There is a wonderful exhibition at the Victoria and Albert Museum called ‘Fakes and Forgeries‘. I’m sorry to be recommending it so late in the day – it finishes this Sunday (7th Feb).
The exhibits ‘belong’ not to some rich collector or charitable foundation, but to the Metropolitan Police, and they are all items that have been used as evidence in recent forgery trials.
In the first room there are some masterpieces by de Staël, Chagall and Giacometti – but they are really by John Myatt, one of the greatest forgers of the late 20th century. And as an example of changing fashions within the art market there is a ‘Balloon Girl’ stencil print in the style of Banksy, the contemporary graffiti artist.

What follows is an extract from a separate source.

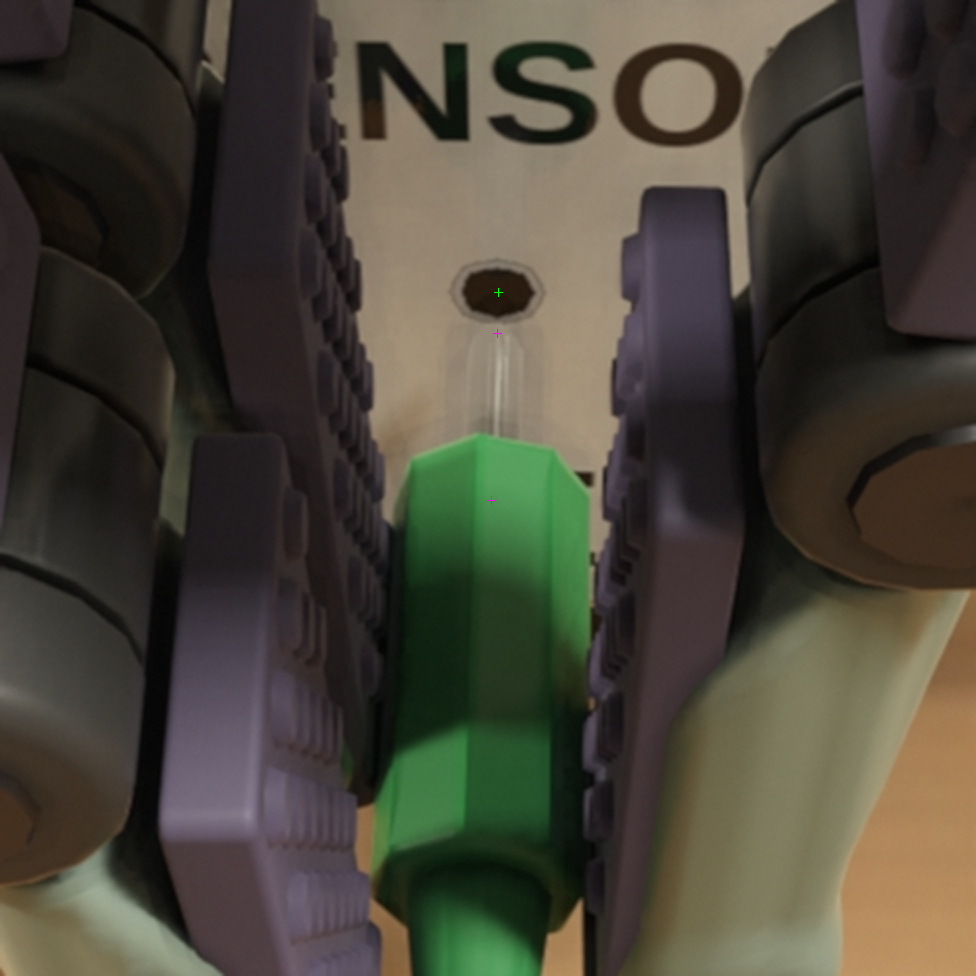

It raises so many questions. If John Myatt can paint as well as de Staël, Chagall and Giacometti, does that mean he is the greater artistic genius (because unlike them he is not trapped within a certain style)? Why should the price of a luminous painting crash just because the certificate of authenticity is shown to be worthless? (I know, because it’s a market, and we are paying for the connection with the artist and for the investment).
A lovely twist arises from the fact that some of Myatt’s paintings are now becoming collectors’ items in their own right because of his fame and the notoriety of the cases.
I learnt some legal definitions. A ‘fake’ is an ‘innocent’ object that is later tampered with, e.g. by adding a fake signature. A ‘forgery’ is an object that is ‘guilty’ from the start – it was created in order to deceive someone. A ‘copy’ is a replica of a work of art that is created without any intention to deceive. A beautiful ‘Matisse’ is displayed here, even with his signature copied in the corner – but this is perfectly legal, because no-one was trying to pretend that it was really a Matisse.
Much of the skill lies in creating a false provenance: fake letters of authentication, false stories about how the work passed from the artist’s studio to the present-day, even tampering with archives in order to create the impression that a non-existent work really did exist in the documented history.
I know forgery is wrong, but the exhibition had all the fascination of a good heist film, and I couldn’t help admiring – not the dishonesty of the forgers, but their artistic skill and ingenuity.